In general, I am happy for Mr. Crowder. He waited until he got married to have sex and had a very enjoyable loss of his virginity. I’m glad! I think everyone should have the right to do what they like with their own bodies. While monogamy and abstinence are not for me, I have no problem with anyone’s sex life, as long as it’s consensual, emotionally and physically healthy, and honest. In particular, I applaud him for managing to keep his virginity; many men who want to be abstinent endure all kinds of mockery and virgin-shaming, which is completely wrong. One is no less of a man for choosing not to have sex.
Where I start running into problems is when Mr. Crowder starts telling me that my sexual choices are wrong.

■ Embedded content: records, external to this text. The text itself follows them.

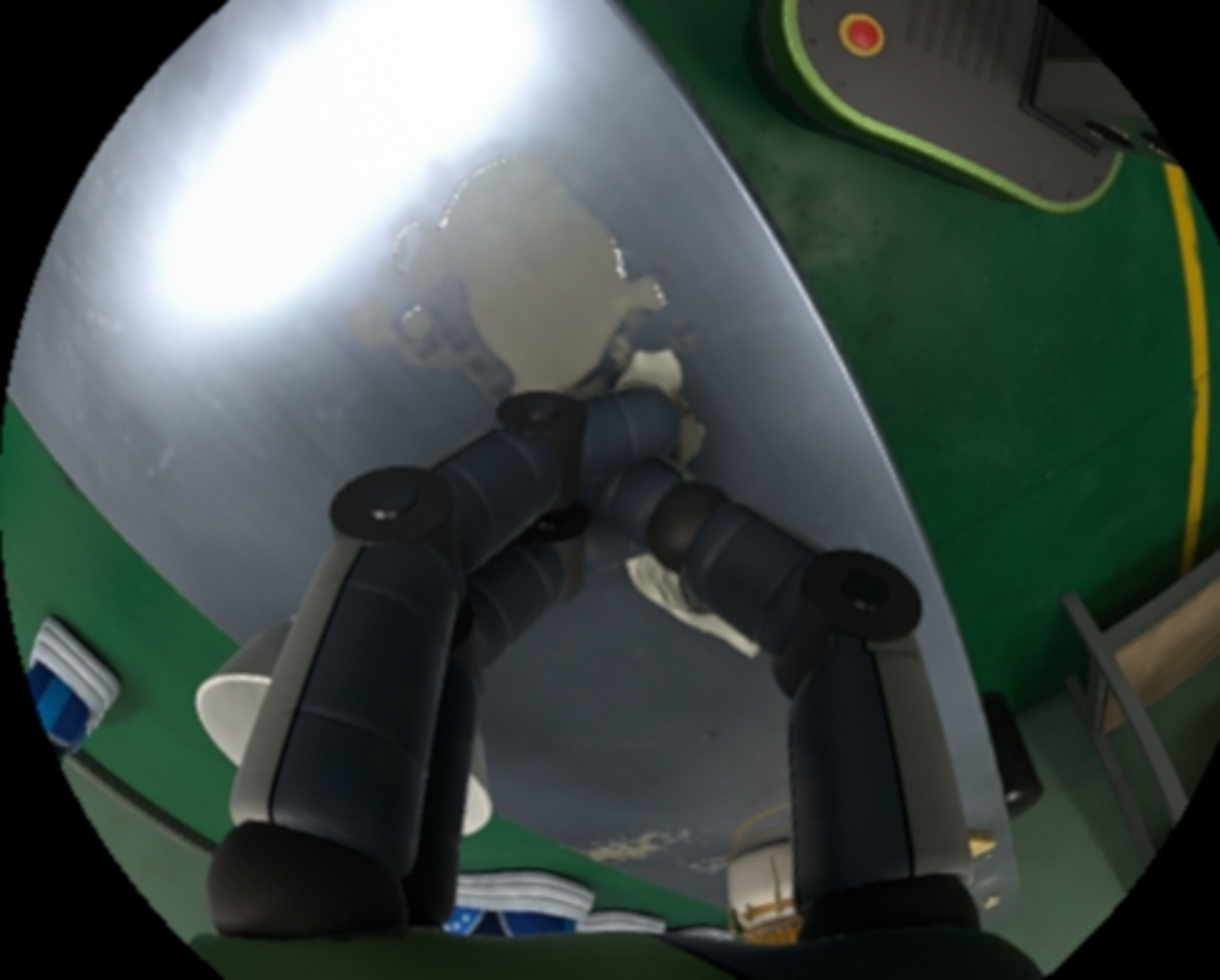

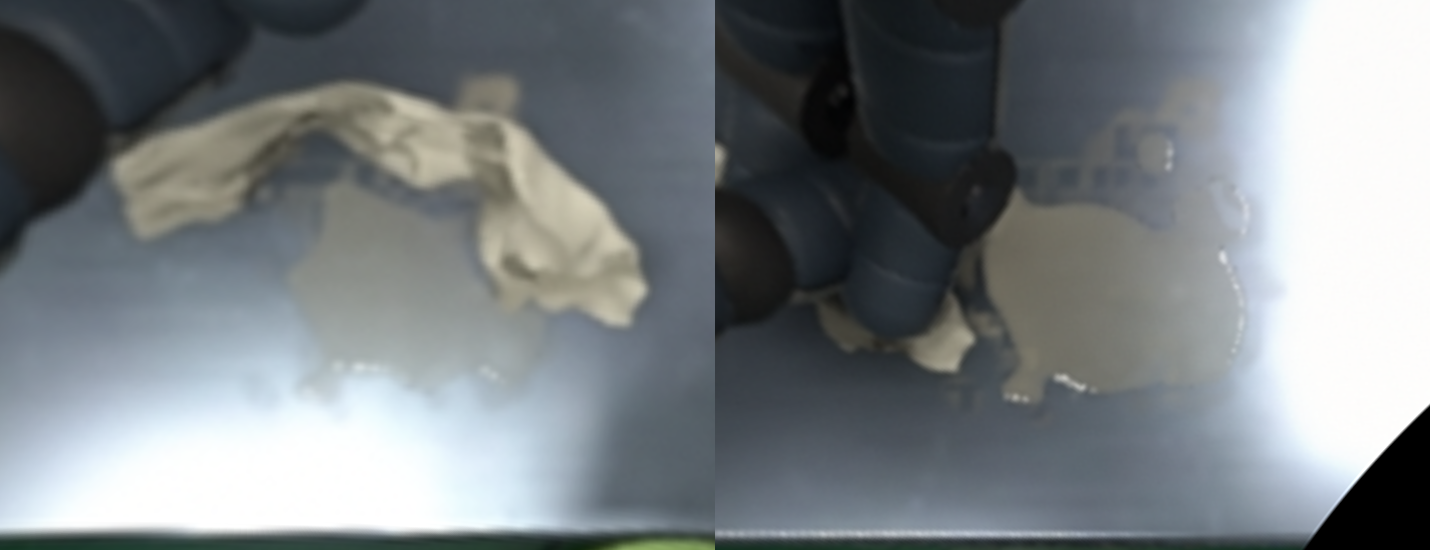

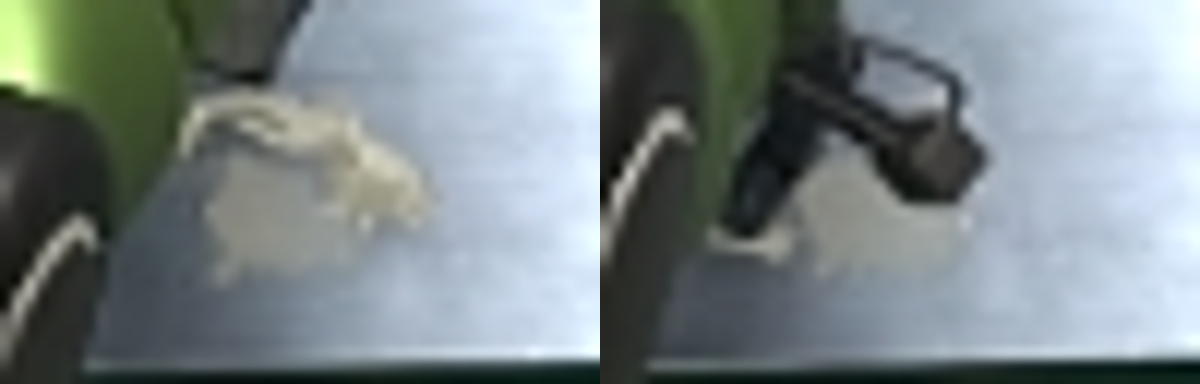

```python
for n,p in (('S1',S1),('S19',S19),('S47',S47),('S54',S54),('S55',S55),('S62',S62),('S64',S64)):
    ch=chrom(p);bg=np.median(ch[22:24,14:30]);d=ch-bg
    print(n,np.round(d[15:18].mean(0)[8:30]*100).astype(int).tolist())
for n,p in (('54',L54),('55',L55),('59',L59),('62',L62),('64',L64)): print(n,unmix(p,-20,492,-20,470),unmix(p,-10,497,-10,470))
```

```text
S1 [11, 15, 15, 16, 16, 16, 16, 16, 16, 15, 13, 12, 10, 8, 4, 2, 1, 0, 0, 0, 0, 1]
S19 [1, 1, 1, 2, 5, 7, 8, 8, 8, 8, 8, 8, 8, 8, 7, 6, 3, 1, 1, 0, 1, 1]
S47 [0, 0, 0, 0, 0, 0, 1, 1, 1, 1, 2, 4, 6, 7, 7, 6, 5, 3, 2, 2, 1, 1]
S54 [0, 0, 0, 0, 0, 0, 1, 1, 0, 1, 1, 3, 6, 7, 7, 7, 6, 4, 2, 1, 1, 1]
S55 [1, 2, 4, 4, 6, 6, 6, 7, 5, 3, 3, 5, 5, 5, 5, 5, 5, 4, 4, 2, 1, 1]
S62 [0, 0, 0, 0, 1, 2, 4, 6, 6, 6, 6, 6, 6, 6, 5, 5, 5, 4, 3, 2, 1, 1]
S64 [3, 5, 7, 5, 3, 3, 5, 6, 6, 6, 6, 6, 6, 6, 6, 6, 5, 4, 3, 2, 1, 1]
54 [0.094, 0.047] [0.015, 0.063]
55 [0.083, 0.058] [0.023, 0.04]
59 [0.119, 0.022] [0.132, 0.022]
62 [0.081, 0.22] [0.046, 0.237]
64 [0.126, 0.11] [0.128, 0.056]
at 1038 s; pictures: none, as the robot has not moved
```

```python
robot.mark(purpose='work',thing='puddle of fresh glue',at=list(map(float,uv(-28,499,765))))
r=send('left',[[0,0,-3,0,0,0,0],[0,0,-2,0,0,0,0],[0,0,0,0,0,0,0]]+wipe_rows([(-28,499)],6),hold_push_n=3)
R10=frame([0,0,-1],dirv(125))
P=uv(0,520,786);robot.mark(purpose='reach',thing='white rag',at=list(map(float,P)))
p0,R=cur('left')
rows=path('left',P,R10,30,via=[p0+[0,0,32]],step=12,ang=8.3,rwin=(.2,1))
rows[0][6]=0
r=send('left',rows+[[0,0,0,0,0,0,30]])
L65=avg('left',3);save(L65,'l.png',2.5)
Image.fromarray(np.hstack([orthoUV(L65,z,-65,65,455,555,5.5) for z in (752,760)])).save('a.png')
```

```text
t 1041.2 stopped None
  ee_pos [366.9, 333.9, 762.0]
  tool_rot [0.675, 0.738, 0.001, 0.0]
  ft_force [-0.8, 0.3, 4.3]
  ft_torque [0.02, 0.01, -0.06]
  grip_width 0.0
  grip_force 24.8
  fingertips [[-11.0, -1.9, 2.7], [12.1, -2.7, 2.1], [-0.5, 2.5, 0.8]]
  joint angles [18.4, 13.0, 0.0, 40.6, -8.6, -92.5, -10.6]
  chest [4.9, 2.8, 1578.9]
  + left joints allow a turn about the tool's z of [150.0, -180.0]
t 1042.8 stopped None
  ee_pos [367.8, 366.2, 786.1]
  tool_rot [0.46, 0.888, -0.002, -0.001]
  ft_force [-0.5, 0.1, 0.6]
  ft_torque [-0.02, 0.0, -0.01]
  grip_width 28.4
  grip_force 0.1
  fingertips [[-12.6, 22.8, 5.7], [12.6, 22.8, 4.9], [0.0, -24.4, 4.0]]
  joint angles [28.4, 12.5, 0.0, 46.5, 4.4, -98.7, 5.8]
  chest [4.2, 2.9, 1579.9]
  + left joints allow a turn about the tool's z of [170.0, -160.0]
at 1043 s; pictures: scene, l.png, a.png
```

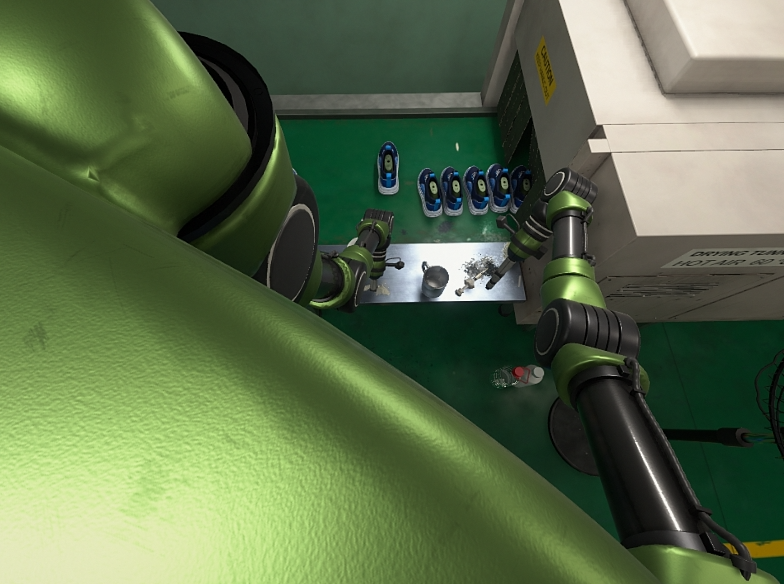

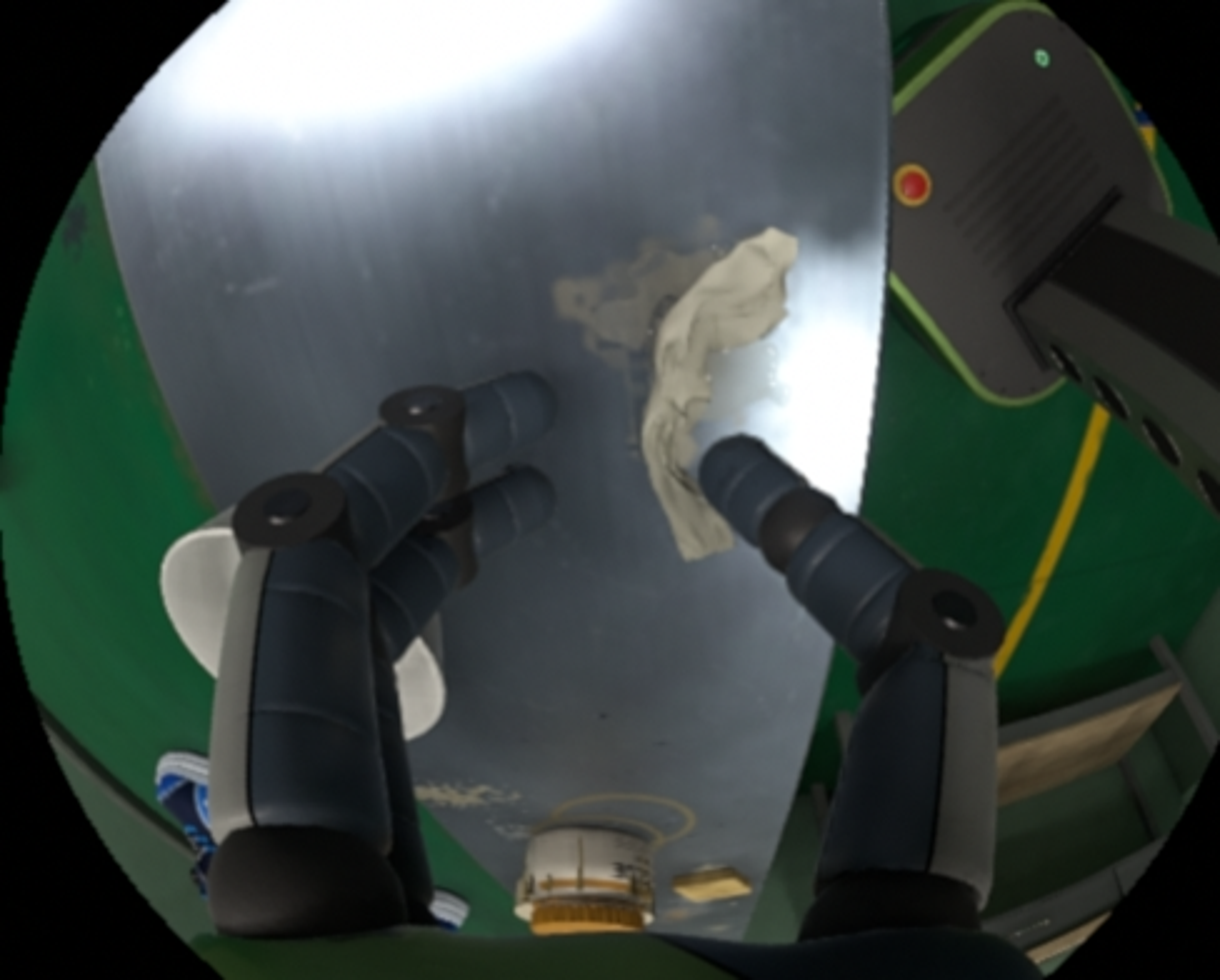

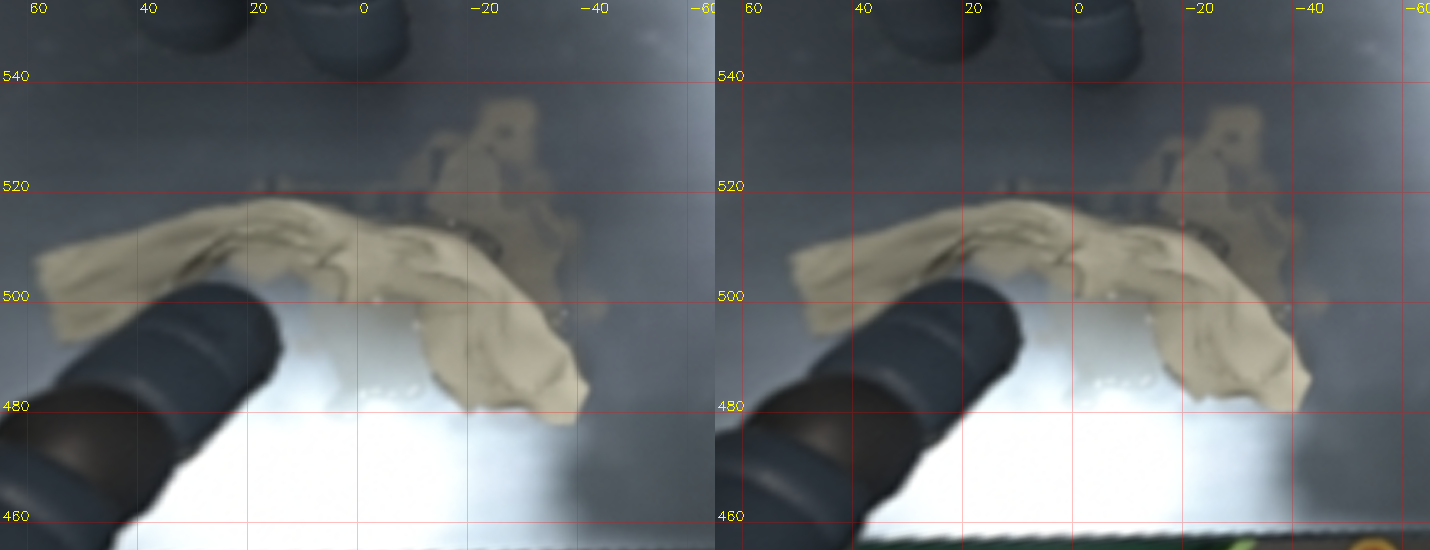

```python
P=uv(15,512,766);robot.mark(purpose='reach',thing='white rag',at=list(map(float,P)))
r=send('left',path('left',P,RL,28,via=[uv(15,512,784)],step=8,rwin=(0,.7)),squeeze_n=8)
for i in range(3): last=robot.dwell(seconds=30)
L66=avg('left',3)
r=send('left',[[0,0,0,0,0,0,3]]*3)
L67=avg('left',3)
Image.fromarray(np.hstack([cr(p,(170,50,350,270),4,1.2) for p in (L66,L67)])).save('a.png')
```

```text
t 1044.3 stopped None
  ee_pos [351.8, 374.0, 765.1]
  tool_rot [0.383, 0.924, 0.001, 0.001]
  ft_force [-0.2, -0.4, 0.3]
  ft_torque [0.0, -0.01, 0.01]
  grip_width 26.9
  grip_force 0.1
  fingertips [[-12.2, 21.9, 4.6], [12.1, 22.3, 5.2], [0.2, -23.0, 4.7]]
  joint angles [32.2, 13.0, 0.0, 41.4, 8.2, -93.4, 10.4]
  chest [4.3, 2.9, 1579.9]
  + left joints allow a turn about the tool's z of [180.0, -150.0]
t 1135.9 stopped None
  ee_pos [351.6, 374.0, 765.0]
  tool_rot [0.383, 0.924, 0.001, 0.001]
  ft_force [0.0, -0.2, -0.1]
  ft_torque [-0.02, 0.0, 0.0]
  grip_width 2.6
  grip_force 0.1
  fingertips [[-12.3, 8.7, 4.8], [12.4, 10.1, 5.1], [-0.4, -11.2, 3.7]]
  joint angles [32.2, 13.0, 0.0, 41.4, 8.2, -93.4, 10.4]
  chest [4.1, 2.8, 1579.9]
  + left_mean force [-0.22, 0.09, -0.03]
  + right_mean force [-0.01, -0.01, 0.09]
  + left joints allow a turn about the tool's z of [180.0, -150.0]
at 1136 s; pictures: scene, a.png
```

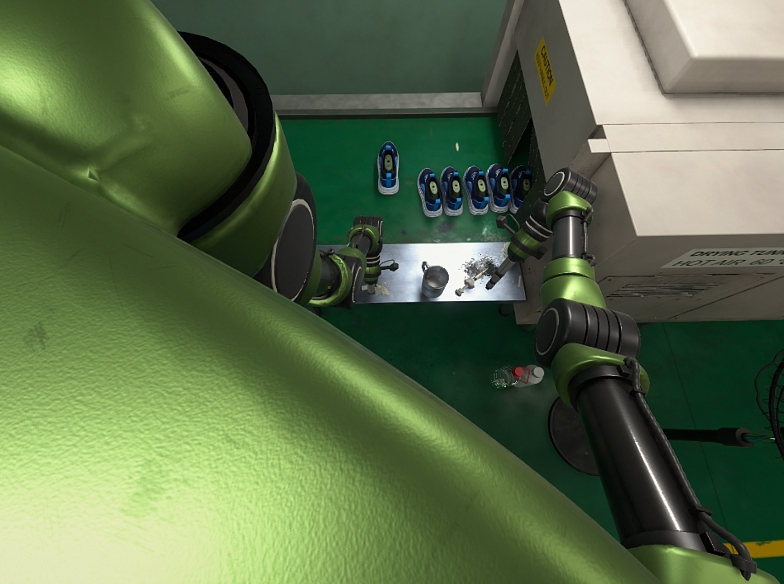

Mr. Crowder was a virgin until he married because his religion commanded it. Which is okay! Serious members of many religions have strange practices. Serious Christians remain virgins until they wed, serious Muslims fast during Ramadan, serious Jews take purifying baths after they menstruate, and serious atheists get into tedious arguments about elevators. But many Christians have this odd tendency to declare that their religion’s peculiar practices are The 100% Best Thing For Everyone To Do Ever, objectively, even outside of the context of their religion. Most Muslims don’t recommend fasting during Ramadan as a diet practice and most Jews don’t say that mikveh is a wonderful way for Gentiles to get in touch with their bodies. Why are Christians continually going on about how everyone needs to stop having sex except with their spouses?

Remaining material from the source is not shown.